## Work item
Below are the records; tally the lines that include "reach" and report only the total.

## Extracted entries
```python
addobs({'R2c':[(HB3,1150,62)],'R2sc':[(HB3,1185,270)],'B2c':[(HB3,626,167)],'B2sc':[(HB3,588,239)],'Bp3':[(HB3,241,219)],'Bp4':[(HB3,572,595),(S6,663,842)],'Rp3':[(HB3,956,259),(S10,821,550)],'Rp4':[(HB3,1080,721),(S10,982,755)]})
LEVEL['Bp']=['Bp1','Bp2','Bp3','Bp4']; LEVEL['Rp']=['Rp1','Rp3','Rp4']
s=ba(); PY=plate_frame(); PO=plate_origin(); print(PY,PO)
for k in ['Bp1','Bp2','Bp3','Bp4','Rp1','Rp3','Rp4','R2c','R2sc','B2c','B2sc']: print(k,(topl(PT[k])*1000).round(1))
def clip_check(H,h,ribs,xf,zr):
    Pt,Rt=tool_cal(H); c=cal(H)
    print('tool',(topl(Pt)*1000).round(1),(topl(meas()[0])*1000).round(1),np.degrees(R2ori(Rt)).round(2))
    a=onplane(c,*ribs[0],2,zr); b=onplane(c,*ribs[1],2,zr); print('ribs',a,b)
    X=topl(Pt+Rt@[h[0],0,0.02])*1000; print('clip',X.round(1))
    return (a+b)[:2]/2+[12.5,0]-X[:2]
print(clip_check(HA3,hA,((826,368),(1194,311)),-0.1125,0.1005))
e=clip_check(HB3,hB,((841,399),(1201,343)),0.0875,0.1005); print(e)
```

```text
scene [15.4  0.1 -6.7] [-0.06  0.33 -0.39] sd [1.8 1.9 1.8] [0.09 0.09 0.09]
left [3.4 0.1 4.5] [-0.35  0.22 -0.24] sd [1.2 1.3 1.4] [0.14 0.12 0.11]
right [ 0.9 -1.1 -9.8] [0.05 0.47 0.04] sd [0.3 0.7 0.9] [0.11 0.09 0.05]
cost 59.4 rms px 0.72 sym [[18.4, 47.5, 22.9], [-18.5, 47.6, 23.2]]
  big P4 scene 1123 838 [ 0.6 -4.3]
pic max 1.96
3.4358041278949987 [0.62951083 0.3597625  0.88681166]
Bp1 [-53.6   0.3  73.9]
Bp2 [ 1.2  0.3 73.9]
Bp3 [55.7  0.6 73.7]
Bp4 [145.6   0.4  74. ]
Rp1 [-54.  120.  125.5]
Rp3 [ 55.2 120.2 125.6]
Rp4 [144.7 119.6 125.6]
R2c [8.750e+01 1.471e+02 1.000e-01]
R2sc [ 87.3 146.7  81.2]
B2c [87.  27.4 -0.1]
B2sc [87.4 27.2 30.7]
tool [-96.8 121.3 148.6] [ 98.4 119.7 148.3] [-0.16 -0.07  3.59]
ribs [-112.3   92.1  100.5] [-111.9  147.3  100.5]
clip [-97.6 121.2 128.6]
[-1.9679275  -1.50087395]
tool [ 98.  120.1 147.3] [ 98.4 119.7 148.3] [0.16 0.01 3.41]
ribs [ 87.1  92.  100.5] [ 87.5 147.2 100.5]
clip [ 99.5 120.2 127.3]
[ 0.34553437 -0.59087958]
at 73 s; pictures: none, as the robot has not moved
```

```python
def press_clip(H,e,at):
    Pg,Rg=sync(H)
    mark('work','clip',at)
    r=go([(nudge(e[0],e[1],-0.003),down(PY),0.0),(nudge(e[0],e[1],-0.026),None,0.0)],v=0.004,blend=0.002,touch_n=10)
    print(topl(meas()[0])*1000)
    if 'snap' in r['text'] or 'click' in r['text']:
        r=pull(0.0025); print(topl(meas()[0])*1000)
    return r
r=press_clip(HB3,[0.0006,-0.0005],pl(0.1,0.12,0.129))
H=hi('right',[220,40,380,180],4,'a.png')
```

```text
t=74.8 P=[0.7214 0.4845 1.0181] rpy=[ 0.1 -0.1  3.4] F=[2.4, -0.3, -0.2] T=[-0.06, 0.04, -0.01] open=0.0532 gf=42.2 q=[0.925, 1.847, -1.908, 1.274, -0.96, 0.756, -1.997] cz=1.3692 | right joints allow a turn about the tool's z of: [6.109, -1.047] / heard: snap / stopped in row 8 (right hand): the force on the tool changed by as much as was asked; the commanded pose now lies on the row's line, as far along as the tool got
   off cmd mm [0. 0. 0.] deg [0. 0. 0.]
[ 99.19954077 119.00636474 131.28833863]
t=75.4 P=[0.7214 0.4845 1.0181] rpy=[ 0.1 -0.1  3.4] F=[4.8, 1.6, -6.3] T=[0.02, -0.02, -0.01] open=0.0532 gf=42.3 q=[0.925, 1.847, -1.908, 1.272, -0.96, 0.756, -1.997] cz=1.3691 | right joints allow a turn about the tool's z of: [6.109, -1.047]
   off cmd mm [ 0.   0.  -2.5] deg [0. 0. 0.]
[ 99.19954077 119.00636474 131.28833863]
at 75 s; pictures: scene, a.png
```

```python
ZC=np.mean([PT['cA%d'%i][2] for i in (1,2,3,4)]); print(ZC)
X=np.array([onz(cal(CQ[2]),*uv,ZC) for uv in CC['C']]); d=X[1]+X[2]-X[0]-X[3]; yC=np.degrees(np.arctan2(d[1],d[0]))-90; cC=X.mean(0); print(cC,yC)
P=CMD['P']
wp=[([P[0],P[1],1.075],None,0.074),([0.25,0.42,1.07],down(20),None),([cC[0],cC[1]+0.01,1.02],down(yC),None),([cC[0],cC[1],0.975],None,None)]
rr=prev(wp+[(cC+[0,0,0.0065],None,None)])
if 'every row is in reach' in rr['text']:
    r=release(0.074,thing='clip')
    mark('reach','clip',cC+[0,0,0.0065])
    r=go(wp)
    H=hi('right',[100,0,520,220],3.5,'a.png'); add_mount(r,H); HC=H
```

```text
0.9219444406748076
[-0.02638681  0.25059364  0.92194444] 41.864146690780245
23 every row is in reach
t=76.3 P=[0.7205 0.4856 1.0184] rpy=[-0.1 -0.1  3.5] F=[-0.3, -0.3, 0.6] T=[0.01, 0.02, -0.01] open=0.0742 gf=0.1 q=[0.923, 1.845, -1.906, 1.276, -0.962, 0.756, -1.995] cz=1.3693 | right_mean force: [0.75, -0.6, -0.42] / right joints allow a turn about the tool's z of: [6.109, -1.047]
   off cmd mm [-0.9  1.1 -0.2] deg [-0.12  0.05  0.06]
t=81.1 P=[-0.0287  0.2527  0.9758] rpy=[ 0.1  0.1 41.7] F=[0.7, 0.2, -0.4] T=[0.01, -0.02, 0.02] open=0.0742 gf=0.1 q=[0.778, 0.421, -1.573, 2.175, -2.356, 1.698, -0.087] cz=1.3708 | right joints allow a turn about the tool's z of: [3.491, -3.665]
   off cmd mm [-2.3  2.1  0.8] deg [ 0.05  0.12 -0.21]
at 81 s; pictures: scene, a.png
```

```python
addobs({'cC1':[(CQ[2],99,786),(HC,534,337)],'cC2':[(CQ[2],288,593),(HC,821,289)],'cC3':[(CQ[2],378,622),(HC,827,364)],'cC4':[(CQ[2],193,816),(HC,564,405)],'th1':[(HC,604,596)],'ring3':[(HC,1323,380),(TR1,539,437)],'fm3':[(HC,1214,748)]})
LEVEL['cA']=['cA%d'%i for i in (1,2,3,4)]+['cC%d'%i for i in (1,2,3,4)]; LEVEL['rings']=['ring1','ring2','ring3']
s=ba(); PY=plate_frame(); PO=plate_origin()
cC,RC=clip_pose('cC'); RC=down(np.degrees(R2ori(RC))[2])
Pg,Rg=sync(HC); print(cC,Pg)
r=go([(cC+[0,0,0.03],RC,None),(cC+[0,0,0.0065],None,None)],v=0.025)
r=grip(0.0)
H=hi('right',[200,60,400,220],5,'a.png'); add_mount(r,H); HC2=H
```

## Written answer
3